I unbuttoned my jacket, undid a couple of shirt buttons, and revealed the bandages around my middle.
“Broken ribs?”
“A few.”
“Same thing happened to me when I was in the army,” he said. “Not combat heroics, I was stationed in Bayonne, New Jersey, and some Irish lout from Brooklyn backed a Jeep right into me. But for the grace of a few inches, I’d have ended up childless, singing soprano, and voting Democrat.”
I smiled.
“Don’t do that,” he said. “Got to hurt like hell.”
“Then don’t be funny,” I said.
He smiled. A real smile, devoid of scorn. “Army doctors couldn’t do a damn thing to patch me, just wrapped the ribs and told me to wait. When I mended, they shipped me off to the ETO.”
“No medical progress since then.”
“When did this happen to you? Not that I really care.”
“Two days ago. Not that it’s any of your business.”
He gave a start. Glared. Plucked brown fabric from his sunken chest. Broke into arid laughter, coughed up more mucus. When the wheezing stopped, he said, “How about a drink? It’s almost noon.”

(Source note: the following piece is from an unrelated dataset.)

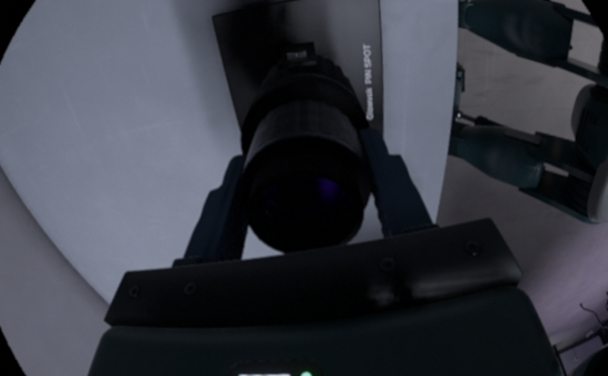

As I followed him through dim, dusty, high-ceilinged rooms full of Georgian antiques and Chinese porcelain, he said, “How’d the other guy fare?”
“Worse than me.”
“Good.”
We sat at a round table in his octagonal breakfast room, just off a kitchen whose stainless steel counters and chipped white cabinets said it hadn’t been altered for half a century.

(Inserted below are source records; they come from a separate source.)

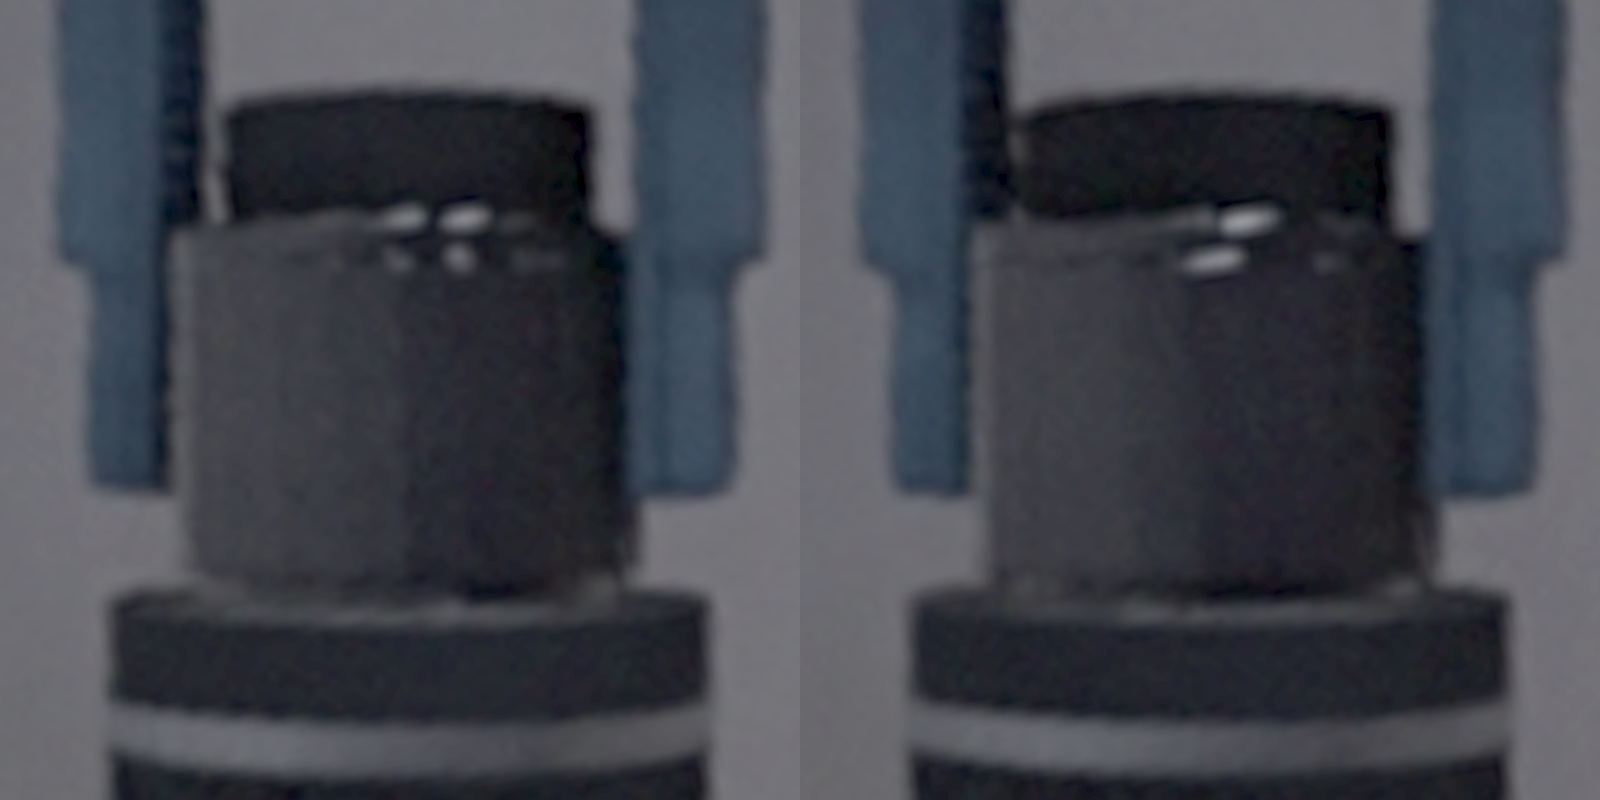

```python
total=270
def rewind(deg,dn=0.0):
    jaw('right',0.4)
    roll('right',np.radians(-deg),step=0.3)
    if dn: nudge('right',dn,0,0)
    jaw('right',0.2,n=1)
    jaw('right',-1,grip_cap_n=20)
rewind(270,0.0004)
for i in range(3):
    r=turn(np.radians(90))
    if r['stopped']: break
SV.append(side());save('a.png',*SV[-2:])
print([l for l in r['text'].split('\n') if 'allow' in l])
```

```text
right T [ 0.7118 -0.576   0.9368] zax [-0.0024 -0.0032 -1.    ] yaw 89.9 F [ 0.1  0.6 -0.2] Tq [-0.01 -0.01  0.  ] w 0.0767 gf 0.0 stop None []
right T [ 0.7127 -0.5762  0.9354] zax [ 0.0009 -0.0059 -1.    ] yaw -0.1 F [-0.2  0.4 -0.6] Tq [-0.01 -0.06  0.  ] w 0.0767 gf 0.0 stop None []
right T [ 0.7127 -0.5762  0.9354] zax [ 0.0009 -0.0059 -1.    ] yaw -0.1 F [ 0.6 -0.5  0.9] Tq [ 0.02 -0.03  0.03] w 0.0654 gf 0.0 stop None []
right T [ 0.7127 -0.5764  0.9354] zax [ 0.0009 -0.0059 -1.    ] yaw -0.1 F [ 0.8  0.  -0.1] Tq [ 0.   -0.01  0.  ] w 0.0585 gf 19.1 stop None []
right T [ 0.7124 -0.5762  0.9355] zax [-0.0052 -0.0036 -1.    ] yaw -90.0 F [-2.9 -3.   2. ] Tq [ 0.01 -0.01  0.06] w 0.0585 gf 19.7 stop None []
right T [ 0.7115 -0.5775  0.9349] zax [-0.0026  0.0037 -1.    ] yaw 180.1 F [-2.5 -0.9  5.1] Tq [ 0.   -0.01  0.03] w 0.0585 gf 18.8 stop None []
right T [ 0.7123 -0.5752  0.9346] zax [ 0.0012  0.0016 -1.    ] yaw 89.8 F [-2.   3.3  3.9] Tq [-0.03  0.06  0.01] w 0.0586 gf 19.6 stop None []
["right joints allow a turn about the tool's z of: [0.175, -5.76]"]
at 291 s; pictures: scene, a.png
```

Mullion windows looked out to a shade garden. The table was seasoned mahogany, cigarette burned and water-marked, circled by four Queen Anne chairs. The wall covering was a pale green silk Asian print, crowded with peonies and bluebirds and fictitious vines, faded white in spots. A solitary framed photo hung on the wall. Black and white, also diminished by decades of ultraviolet.
When Beamish left to fetch the drinks, I took a look at the picture. A lanky, light-haired young man in an army captain’s uniform stood arm and arm with a pretty young woman. Her cloche hat rested on dark curls. She wore a fitted summer suit and held a bouquet.
Big ship in the background. U.S.S. something. A fountain-penned caption in the lower right border read: 4/7/45, Long Beach: Betty and Al. Back from the war at last!
Beamish returned with a cut-crystal decanter and a pair of matching old-fashioned glasses, lowered himself to a chair slowly, struggling to hide his own wince. Then changing his mind.
“Eventually,” he said, “you don’t need to be beat on to ache. Nature does it all by her cruel self.” He poured us each two fingers, slid my tumbler across the table.
“Thanks for the encouragement.” I held mine up.
He grunted and drank. I imagined Milo in forty years, hacking and swigging and pronouncing about the sorry state the world had gotten itself into. Old and white-haired.
The fantasy ended when I got to heterosexual and rich.
Beamish and I drank. The whiskey was a single malt, peaty, sweetish going down, with a nice after-burn that reminded you it was alcohol.
He licked the spot where his lips used to be, put his glass down. “This is the good stuff, Lord knows why I brought it out.”
“Uncharacteristic burst of generosity,” I said.
“You’re an insolent one- none of the obsequiousness of a public servant.”
“I’m not one. I’m a psychologist.”
“A what- no, don’t answer, I heard you fine. One of those, eh? The fat detective sent you over here to deal with an unbalanced old fossil?”
“All my idea.” I gave him a short explanation of my relationship to the police. Expected the worst.
Beamish drank some more and tweaked the tip of his nose. “When Rebecca died I saw no point in living. My children insisted I see a psychiatrist and sent me to a Jewish chap in Beverly Hills. He prescribed pills I never took and referred me to a Jewish woman psychologist in his office. I rejected her out-of-hand as a high-priced babysitter but my children coerced me. Turned out, they were right. She helped me.”